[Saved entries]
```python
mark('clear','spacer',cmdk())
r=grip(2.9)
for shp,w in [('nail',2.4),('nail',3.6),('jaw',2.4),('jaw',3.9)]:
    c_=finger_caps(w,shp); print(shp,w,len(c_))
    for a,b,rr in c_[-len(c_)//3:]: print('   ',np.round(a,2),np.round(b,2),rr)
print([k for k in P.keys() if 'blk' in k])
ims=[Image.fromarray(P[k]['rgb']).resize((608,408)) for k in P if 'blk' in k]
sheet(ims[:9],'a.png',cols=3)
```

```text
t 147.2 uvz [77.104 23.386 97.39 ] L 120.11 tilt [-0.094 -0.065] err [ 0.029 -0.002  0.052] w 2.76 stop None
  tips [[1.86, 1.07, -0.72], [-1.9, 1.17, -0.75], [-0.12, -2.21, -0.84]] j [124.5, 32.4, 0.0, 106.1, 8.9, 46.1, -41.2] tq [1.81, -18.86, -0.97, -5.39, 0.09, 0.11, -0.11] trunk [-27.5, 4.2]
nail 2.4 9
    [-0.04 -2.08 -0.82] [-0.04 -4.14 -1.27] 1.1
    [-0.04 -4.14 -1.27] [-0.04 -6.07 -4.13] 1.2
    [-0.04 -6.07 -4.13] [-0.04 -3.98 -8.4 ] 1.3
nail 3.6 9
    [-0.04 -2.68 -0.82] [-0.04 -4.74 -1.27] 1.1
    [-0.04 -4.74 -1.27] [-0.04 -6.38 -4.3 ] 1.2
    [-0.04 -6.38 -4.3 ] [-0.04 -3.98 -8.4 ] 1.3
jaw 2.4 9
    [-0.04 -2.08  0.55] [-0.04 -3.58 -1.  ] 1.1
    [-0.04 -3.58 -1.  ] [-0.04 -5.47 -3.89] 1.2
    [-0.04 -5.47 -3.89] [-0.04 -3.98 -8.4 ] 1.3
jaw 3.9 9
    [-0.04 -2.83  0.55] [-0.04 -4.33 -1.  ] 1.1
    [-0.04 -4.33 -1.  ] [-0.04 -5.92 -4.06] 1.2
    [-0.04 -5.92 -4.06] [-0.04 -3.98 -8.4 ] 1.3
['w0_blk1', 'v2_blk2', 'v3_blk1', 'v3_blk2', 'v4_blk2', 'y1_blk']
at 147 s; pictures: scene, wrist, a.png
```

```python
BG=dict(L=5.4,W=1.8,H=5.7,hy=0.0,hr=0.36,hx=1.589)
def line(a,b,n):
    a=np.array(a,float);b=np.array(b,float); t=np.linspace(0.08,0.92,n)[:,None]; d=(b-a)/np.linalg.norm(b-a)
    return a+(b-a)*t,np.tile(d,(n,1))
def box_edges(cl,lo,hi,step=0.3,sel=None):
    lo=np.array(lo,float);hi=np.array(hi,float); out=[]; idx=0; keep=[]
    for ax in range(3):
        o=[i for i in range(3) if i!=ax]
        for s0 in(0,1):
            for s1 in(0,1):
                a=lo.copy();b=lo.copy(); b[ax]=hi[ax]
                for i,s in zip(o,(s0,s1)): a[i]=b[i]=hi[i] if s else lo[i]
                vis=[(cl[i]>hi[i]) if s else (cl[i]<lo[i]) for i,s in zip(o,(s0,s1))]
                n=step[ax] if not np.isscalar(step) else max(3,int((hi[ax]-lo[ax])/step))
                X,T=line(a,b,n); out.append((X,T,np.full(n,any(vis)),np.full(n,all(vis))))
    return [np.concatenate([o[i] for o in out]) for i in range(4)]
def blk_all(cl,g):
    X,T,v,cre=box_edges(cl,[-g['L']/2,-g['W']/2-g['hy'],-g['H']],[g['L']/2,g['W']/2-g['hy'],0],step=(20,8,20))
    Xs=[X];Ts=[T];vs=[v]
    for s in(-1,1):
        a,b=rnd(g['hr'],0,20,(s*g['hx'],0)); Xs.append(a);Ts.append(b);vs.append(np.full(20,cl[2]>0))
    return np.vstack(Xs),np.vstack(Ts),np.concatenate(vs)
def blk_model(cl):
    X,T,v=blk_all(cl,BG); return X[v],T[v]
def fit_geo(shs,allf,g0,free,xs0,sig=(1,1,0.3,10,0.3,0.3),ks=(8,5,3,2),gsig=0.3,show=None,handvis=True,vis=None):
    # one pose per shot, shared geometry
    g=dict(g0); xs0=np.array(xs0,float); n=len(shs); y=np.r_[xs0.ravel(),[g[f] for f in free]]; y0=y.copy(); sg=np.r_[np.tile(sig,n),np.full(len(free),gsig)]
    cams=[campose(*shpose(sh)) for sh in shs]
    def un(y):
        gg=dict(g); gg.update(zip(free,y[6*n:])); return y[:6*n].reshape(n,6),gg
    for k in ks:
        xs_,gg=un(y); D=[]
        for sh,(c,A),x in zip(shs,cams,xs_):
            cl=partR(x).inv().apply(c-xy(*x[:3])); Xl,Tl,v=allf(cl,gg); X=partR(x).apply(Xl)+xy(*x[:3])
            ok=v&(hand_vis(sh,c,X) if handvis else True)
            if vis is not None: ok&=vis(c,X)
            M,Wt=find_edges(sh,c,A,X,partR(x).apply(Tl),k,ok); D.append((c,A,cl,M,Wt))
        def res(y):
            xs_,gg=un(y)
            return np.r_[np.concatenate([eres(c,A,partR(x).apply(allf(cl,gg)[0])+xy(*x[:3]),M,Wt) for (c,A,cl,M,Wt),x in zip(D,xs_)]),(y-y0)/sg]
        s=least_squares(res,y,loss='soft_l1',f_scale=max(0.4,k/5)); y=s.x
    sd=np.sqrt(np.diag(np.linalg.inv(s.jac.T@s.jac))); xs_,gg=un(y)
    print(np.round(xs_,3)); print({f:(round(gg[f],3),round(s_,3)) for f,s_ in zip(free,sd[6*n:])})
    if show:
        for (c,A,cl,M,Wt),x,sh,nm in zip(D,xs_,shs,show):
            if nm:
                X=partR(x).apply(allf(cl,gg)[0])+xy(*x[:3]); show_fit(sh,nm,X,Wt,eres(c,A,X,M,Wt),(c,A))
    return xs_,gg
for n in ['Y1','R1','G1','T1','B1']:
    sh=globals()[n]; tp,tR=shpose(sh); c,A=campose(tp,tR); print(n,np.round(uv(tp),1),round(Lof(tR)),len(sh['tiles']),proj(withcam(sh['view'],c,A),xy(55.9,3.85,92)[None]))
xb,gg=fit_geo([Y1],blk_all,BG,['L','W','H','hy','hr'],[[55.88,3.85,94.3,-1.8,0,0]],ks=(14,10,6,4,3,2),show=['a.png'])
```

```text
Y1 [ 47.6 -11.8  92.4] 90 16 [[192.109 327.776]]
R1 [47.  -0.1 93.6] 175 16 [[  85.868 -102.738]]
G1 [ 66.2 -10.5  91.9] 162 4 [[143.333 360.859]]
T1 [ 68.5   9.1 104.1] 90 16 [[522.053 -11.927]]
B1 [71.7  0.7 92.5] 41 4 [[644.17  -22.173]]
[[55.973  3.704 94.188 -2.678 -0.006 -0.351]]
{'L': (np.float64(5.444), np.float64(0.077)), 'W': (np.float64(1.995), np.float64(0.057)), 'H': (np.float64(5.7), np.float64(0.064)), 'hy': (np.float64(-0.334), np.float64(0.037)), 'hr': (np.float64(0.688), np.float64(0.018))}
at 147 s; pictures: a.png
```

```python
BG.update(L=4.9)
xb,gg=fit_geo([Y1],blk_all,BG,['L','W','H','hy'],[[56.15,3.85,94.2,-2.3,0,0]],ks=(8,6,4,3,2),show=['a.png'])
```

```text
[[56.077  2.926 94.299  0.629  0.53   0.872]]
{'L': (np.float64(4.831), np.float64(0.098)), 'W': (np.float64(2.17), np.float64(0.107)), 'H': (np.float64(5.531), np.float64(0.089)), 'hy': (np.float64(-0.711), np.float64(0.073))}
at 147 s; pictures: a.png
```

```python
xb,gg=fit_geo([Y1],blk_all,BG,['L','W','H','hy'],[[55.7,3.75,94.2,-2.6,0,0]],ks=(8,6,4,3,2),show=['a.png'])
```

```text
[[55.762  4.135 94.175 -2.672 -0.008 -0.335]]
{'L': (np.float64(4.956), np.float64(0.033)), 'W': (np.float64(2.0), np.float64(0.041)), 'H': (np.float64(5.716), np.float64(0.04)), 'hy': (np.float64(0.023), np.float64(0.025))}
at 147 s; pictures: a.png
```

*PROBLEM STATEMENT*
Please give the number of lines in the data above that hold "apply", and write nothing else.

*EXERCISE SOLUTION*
4